January 23, 2019 – When it comes to compensation, this may well be a year that will make neither companies nor their workers very happy. Companies are expected to keep raising salaries this year — 5.1 percent, on average, according to the recently released Korn Ferry’s annual global salary report. But after accounting for inflation, real salary growth will only be one percent, even lower than last year’s 1.5 percent forecasted increase.
“The percentage of salary increase or decrease will vary by role, industry, country and region, but one thing is clear, on average, employees are not seeing the same real pay growth they did even one year ago,” said Bob Wesselkamper, Korn Ferry’s global head of rewards and benefits solutions.
Analysts say the situation is bound to create some frustration. Companies are spending more money on employees, but that extra cash isn’t really helping workers build much wealth.
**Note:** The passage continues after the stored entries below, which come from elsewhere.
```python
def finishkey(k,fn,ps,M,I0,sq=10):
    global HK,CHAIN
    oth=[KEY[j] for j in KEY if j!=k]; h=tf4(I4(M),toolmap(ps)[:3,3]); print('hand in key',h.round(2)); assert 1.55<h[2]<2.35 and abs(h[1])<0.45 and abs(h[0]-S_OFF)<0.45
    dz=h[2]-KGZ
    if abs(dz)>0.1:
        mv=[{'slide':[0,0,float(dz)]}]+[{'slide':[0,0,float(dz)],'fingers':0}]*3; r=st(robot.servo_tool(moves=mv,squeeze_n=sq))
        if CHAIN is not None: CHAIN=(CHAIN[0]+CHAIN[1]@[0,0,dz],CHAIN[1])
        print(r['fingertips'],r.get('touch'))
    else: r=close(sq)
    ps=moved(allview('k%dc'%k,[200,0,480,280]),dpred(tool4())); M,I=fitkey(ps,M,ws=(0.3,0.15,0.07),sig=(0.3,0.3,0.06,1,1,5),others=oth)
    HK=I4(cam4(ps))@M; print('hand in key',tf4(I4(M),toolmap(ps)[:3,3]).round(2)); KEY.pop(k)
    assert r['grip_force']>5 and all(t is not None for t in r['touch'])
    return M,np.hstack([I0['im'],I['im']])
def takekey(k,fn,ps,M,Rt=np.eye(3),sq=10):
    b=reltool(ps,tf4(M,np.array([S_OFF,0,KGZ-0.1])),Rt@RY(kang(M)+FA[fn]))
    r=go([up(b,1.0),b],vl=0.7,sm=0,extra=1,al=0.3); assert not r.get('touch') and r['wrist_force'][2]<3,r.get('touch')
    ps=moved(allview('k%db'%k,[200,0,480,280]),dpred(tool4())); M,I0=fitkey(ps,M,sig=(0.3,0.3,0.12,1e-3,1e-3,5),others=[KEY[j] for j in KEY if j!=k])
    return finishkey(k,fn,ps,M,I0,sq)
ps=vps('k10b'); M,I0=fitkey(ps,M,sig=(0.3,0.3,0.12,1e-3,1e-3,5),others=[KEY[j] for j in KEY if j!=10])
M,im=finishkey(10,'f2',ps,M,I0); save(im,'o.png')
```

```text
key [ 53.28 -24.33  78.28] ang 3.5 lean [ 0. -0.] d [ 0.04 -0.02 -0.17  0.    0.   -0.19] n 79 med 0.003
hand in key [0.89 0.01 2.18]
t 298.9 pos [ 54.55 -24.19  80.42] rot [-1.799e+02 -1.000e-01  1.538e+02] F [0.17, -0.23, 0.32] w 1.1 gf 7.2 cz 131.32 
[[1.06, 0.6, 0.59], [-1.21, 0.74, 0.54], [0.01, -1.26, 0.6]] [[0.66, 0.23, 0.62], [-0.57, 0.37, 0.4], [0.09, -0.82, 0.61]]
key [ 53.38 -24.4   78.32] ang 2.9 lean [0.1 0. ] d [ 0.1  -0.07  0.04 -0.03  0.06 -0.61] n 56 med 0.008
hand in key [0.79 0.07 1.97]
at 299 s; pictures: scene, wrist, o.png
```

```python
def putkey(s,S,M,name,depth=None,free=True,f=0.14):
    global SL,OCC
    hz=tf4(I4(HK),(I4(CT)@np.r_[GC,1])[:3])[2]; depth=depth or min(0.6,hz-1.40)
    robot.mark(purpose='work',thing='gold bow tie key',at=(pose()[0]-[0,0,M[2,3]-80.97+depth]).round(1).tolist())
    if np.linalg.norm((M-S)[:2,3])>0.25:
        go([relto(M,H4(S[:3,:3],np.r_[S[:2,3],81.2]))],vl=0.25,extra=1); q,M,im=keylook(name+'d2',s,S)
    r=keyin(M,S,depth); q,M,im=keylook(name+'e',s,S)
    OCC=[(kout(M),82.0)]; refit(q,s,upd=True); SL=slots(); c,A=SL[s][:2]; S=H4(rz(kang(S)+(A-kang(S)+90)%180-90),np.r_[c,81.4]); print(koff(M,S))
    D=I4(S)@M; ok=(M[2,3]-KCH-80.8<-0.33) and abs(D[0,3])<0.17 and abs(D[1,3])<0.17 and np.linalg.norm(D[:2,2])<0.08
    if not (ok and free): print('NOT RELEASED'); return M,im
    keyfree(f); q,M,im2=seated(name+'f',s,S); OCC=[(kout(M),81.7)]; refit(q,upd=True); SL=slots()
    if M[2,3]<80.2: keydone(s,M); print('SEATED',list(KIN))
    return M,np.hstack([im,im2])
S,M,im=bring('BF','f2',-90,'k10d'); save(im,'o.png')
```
In North America, for instance, the average salary growth is predicted to be 2.8 percent in 2019, according to Korn Ferry. But when adjusted for inflation, the real-wage growth is expected to be 0.6 percent, down from last year’s one percent. The outlook for South American salaries is slightly better, with salaries rising 4.6 percent, on average, or 1.3 percent after inflation. Nevertheless, 1.3 percent is still lower than the 2.1 percent growth that was projected for 2018.
Eastern Europe employees, meanwhile, are expected to get higher real salary increases than their Western European counterparts, said the report. Salaries in Eastern Europe are expected to rise 6.6 percent in nominal terms and two percent after inflation, an improvement on last year’s 1.4 percent increase. In Western Europe, salaries are expected to grow only 2.5 percent and just 0.7 percent after inflation.
The best real salary growth will happen in Asia, according to the report. Salaries are forecast to increase by 5.6 percent, up from 5.4 percent last year. Inflation-adjusted real wage increases are expected to be 2.6 percent, the highest globally, but down from 2.8 percent last year.
The rest of the world will not see anywhere near as much growth. In Africa, companies will be raising salaries 7.7 percent —the highest increase in the world. Go past the headline, however, and the raise is a modest 0.9 percent after inflation. In the Middle East, after-inflation salaries are expected to rise just 0.4 percent. Salaries in the Pacific region (which includes Australia and New Zealand), will grow only 0.3 percent after inflation.
In response to the mediocre wage increases, Korn Ferry’s experts said that leaders regard salaries as part of an overall compensation package. Because inflation is eating away gains, employees might appreciate different benefits, such as more days off, a flexible work schedule, or increased pension plan contributions.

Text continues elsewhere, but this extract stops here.